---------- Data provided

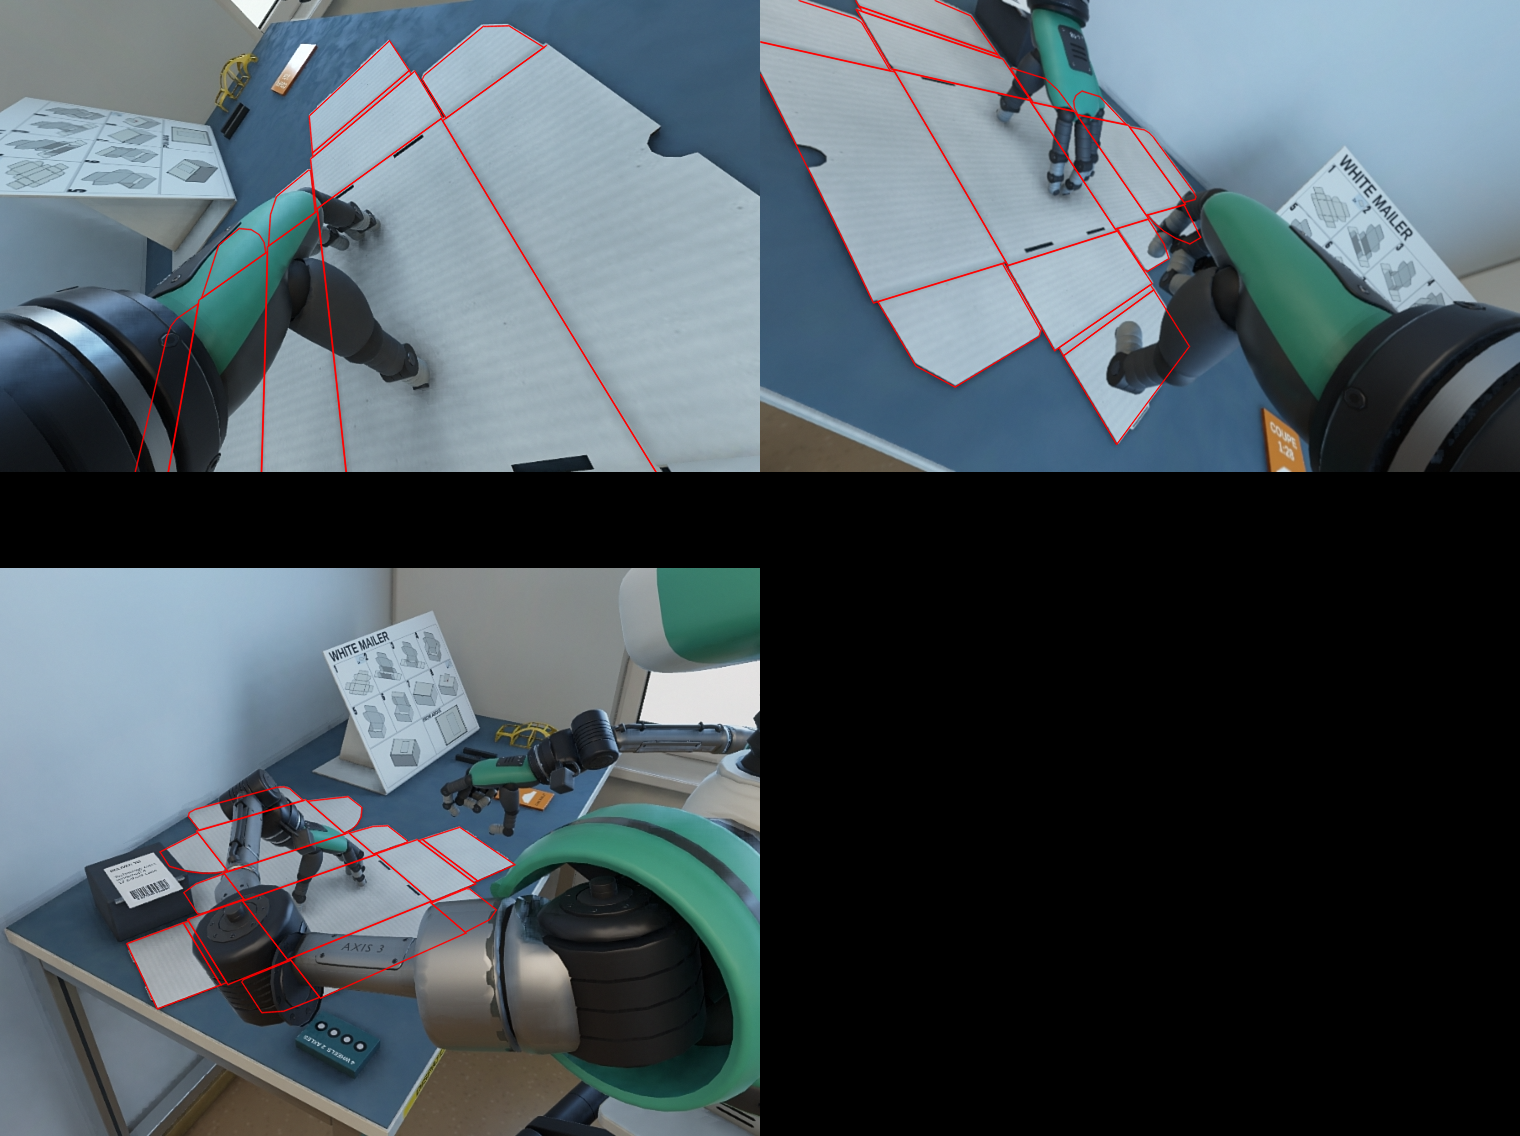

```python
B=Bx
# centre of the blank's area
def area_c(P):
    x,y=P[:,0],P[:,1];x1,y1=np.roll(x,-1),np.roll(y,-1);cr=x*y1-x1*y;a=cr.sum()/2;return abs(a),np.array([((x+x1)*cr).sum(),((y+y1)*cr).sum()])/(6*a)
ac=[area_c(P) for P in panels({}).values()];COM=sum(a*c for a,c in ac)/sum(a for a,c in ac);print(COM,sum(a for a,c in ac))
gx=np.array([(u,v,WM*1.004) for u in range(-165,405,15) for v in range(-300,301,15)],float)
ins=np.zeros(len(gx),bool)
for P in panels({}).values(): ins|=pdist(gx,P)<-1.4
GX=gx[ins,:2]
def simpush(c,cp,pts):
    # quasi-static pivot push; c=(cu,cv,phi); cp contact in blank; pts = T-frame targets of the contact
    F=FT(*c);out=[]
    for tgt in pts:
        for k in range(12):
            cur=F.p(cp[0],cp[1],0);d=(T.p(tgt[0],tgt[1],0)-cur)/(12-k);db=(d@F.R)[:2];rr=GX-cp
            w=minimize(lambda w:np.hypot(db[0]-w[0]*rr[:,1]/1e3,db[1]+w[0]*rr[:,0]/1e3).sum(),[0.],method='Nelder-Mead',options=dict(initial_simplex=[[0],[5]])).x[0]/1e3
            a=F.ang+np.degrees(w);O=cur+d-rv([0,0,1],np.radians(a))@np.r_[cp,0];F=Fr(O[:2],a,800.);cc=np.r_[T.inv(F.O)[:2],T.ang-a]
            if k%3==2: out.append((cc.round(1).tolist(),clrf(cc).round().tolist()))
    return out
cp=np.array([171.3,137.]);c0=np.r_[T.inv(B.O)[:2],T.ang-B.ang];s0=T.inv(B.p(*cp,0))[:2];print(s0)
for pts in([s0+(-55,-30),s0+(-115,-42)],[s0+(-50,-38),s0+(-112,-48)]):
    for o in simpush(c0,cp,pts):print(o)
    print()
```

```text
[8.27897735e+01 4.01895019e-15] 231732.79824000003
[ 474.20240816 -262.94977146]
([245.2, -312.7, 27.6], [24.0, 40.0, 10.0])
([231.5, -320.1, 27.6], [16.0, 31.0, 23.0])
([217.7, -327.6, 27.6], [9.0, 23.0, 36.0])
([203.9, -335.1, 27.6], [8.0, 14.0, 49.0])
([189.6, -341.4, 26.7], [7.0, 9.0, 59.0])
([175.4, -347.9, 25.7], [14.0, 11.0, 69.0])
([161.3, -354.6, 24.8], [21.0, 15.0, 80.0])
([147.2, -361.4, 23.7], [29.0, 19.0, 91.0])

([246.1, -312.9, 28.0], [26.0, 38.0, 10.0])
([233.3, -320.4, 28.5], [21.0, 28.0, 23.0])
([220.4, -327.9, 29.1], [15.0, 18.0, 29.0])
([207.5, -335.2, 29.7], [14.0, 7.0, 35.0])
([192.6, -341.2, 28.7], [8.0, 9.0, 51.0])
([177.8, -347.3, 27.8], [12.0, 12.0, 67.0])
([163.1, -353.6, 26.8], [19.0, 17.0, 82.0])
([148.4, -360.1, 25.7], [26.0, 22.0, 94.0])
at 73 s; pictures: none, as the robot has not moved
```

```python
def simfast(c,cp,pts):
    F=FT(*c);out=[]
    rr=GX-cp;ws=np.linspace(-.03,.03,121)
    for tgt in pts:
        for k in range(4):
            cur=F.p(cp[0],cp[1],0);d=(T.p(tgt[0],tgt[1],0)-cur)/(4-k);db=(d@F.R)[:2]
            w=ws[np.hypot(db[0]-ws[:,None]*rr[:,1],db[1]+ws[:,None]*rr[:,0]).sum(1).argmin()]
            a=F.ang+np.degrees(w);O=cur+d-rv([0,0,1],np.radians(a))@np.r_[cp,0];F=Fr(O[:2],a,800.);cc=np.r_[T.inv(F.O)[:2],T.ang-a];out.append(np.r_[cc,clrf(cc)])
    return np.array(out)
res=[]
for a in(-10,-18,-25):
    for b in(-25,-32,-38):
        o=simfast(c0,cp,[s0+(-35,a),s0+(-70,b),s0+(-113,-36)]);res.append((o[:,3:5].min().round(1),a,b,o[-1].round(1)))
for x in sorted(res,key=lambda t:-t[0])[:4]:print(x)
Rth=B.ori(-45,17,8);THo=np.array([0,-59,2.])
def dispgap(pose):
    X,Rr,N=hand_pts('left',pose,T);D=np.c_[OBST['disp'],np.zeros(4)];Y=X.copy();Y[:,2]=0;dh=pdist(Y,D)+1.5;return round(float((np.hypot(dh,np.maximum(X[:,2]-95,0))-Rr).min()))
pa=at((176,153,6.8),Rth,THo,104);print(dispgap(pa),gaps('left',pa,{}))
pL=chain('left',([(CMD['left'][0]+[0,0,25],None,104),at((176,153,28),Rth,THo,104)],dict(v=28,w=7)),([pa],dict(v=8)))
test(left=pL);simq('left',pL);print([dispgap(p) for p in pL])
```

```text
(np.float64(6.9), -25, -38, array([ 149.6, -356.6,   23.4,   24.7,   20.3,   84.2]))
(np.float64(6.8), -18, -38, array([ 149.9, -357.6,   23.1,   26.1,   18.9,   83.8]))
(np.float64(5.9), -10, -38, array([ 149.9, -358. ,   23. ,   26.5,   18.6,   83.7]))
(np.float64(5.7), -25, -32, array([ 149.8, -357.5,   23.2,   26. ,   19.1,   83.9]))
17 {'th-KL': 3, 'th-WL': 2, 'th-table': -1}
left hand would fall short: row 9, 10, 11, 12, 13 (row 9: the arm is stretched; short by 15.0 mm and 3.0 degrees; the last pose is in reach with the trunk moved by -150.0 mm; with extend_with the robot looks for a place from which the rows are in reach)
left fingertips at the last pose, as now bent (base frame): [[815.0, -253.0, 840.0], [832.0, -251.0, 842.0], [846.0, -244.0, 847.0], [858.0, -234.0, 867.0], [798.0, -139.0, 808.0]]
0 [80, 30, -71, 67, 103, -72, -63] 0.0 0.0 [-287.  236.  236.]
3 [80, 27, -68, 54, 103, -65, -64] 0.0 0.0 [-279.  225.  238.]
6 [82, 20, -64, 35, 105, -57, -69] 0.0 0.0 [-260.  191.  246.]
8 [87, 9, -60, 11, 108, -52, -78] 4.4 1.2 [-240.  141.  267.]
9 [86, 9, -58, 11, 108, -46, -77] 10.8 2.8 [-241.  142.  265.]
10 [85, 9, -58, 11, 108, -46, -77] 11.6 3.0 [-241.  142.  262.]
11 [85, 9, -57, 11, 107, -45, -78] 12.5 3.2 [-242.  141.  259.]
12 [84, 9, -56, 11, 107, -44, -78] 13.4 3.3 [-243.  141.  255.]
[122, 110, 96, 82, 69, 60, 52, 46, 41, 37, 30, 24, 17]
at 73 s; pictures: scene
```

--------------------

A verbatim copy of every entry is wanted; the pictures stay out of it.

```python
B=Bx
# centre of the blank's area
def area_c(P):
    x,y=P[:,0],P[:,1];x1,y1=np.roll(x,-1),np.roll(y,-1);cr=x*y1-x1*y;a=cr.sum()/2;return abs(a),np.array([((x+x1)*cr).sum(),((y+y1)*cr).sum()])/(6*a)
ac=[area_c(P) for P in panels({}).values()];COM=sum(a*c for a,c in ac)/sum(a for a,c in ac);print(COM,sum(a for a,c in ac))
gx=np.array([(u,v,WM*1.004) for u in range(-165,405,15) for v in range(-300,301,15)],float)
ins=np.zeros(len(gx),bool)
for P in panels({}).values(): ins|=pdist(gx,P)<-1.4
GX=gx[ins,:2]
def simpush(c,cp,pts):
    # quasi-static pivot push; c=(cu,cv,phi); cp contact in blank; pts = T-frame targets of the contact
    F=FT(*c);out=[]
    for tgt in pts:
        for k in range(12):
            cur=F.p(cp[0],cp[1],0);d=(T.p(tgt[0],tgt[1],0)-cur)/(12-k);db=(d@F.R)[:2];rr=GX-cp
            w=minimize(lambda w:np.hypot(db[0]-w[0]*rr[:,1]/1e3,db[1]+w[0]*rr[:,0]/1e3).sum(),[0.],method='Nelder-Mead',options=dict(initial_simplex=[[0],[5]])).x[0]/1e3
            a=F.ang+np.degrees(w);O=cur+d-rv([0,0,1],np.radians(a))@np.r_[cp,0];F=Fr(O[:2],a,800.);cc=np.r_[T.inv(F.O)[:2],T.ang-a]
            if k%3==2: out.append((cc.round(1).tolist(),clrf(cc).round().tolist()))
    return out
cp=np.array([171.3,137.]);c0=np.r_[T.inv(B.O)[:2],T.ang-B.ang];s0=T.inv(B.p(*cp,0))[:2];print(s0)
for pts in([s0+(-55,-30),s0+(-115,-42)],[s0+(-50,-38),s0+(-112,-48)]):
    for o in simpush(c0,cp,pts):print(o)
    print()
```

```text
[8.27897735e+01 4.01895019e-15] 231732.79824000003
[ 474.20240816 -262.94977146]
([245.2, -312.7, 27.6], [24.0, 40.0, 10.0])
([231.5, -320.1, 27.6], [16.0, 31.0, 23.0])
([217.7, -327.6, 27.6], [9.0, 23.0, 36.0])
([203.9, -335.1, 27.6], [8.0, 14.0, 49.0])
([189.6, -341.4, 26.7], [7.0, 9.0, 59.0])
([175.4, -347.9, 25.7], [14.0, 11.0, 69.0])
([161.3, -354.6, 24.8], [21.0, 15.0, 80.0])
([147.2, -361.4, 23.7], [29.0, 19.0, 91.0])

([246.1, -312.9, 28.0], [26.0, 38.0, 10.0])
([233.3, -320.4, 28.5], [21.0, 28.0, 23.0])
([220.4, -327.9, 29.1], [15.0, 18.0, 29.0])
([207.5, -335.2, 29.7], [14.0, 7.0, 35.0])
([192.6, -341.2, 28.7], [8.0, 9.0, 51.0])
([177.8, -347.3, 27.8], [12.0, 12.0, 67.0])
([163.1, -353.6, 26.8], [19.0, 17.0, 82.0])
([148.4, -360.1, 25.7], [26.0, 22.0, 94.0])
at 73 s; pictures: none, as the robot has not moved
```

```python
def simfast(c,cp,pts):
    F=FT(*c);out=[]
    rr=GX-cp;ws=np.linspace(-.03,.03,121)
    for tgt in pts:
        for k in range(4):
            cur=F.p(cp[0],cp[1],0);d=(T.p(tgt[0],tgt[1],0)-cur)/(4-k);db=(d@F.R)[:2]
            w=ws[np.hypot(db[0]-ws[:,None]*rr[:,1],db[1]+ws[:,None]*rr[:,0]).sum(1).argmin()]
            a=F.ang+np.degrees(w);O=cur+d-rv([0,0,1],np.radians(a))@np.r_[cp,0];F=Fr(O[:2],a,800.);cc=np.r_[T.inv(F.O)[:2],T.ang-a];out.append(np.r_[cc,clrf(cc)])
    return np.array(out)
res=[]
for a in(-10,-18,-25):
    for b in(-25,-32,-38):
        o=simfast(c0,cp,[s0+(-35,a),s0+(-70,b),s0+(-113,-36)]);res.append((o[:,3:5].min().round(1),a,b,o[-1].round(1)))
for x in sorted(res,key=lambda t:-t[0])[:4]:print(x)
Rth=B.ori(-45,17,8);THo=np.array([0,-59,2.])
def dispgap(pose):
    X,Rr,N=hand_pts('left',pose,T);D=np.c_[OBST['disp'],np.zeros(4)];Y=X.copy();Y[:,2]=0;dh=pdist(Y,D)+1.5;return round(float((np.hypot(dh,np.maximum(X[:,2]-95,0))-Rr).min()))
pa=at((176,153,6.8),Rth,THo,104);print(dispgap(pa),gaps('left',pa,{}))
pL=chain('left',([(CMD['left'][0]+[0,0,25],None,104),at((176,153,28),Rth,THo,104)],dict(v=28,w=7)),([pa],dict(v=8)))
test(left=pL);simq('left',pL);print([dispgap(p) for p in pL])
```

```text
(np.float64(6.9), -25, -38, array([ 149.6, -356.6,   23.4,   24.7,   20.3,   84.2]))
(np.float64(6.8), -18, -38, array([ 149.9, -357.6,   23.1,   26.1,   18.9,   83.8]))
(np.float64(5.9), -10, -38, array([ 149.9, -358. ,   23. ,   26.5,   18.6,   83.7]))
(np.float64(5.7), -25, -32, array([ 149.8, -357.5,   23.2,   26. ,   19.1,   83.9]))
17 {'th-KL': 3, 'th-WL': 2, 'th-table': -1}
left hand would fall short: row 9, 10, 11, 12, 13 (row 9: the arm is stretched; short by 15.0 mm and 3.0 degrees; the last pose is in reach with the trunk moved by -150.0 mm; with extend_with the robot looks for a place from which the rows are in reach)
left fingertips at the last pose, as now bent (base frame): [[815.0, -253.0, 840.0], [832.0, -251.0, 842.0], [846.0, -244.0, 847.0], [858.0, -234.0, 867.0], [798.0, -139.0, 808.0]]
0 [80, 30, -71, 67, 103, -72, -63] 0.0 0.0 [-287.  236.  236.]
3 [80, 27, -68, 54, 103, -65, -64] 0.0 0.0 [-279.  225.  238.]
6 [82, 20, -64, 35, 105, -57, -69] 0.0 0.0 [-260.  191.  246.]
8 [87, 9, -60, 11, 108, -52, -78] 4.4 1.2 [-240.  141.  267.]
9 [86, 9, -58, 11, 108, -46, -77] 10.8 2.8 [-241.  142.  265.]
10 [85, 9, -58, 11, 108, -46, -77] 11.6 3.0 [-241.  142.  262.]
11 [85, 9, -57, 11, 107, -45, -78] 12.5 3.2 [-242.  141.  259.]
12 [84, 9, -56, 11, 107, -44, -78] 13.4 3.3 [-243.  141.  255.]
[122, 110, 96, 82, 69, 60, 52, 46, 41, 37, 30, 24, 17]
at 73 s; pictures: scene
```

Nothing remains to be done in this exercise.